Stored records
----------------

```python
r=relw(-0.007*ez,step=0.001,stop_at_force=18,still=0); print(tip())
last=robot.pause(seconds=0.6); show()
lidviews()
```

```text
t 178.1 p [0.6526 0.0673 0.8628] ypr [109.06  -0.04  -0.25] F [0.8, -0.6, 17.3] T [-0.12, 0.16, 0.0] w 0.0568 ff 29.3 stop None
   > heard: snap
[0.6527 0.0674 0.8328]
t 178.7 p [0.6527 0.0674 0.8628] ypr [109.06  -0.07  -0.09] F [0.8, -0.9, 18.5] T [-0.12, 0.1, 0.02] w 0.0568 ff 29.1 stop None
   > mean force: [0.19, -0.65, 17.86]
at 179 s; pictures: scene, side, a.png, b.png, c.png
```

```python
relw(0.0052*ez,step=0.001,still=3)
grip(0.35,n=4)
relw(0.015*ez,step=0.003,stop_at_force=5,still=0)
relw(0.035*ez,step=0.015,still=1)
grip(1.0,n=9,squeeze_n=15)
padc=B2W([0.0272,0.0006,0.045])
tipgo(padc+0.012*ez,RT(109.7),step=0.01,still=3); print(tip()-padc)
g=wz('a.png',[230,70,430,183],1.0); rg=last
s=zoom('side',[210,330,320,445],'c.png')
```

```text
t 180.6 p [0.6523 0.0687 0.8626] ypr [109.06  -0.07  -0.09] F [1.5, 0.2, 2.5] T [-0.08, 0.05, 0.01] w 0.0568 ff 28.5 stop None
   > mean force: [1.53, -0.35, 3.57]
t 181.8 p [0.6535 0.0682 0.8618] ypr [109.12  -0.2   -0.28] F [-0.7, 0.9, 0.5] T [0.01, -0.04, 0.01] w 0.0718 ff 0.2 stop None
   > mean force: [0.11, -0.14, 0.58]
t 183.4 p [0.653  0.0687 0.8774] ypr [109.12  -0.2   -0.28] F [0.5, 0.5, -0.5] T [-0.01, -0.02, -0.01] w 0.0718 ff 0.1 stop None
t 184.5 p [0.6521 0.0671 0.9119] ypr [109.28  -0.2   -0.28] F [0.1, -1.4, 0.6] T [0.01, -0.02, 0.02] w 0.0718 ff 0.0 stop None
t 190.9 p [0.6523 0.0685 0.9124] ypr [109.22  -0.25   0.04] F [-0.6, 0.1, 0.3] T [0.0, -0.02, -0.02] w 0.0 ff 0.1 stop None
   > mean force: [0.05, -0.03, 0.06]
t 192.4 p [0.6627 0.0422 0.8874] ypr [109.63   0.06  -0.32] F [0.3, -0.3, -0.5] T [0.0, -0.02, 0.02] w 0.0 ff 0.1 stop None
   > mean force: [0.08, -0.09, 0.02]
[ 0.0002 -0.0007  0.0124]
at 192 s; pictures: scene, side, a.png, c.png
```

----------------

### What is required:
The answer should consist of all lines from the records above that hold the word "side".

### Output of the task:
at 179 s; pictures: scene, side, a.png, b.png, c.png
s=zoom('side',[210,330,320,445],'c.png')
at 192 s; pictures: scene, side, a.png, c.png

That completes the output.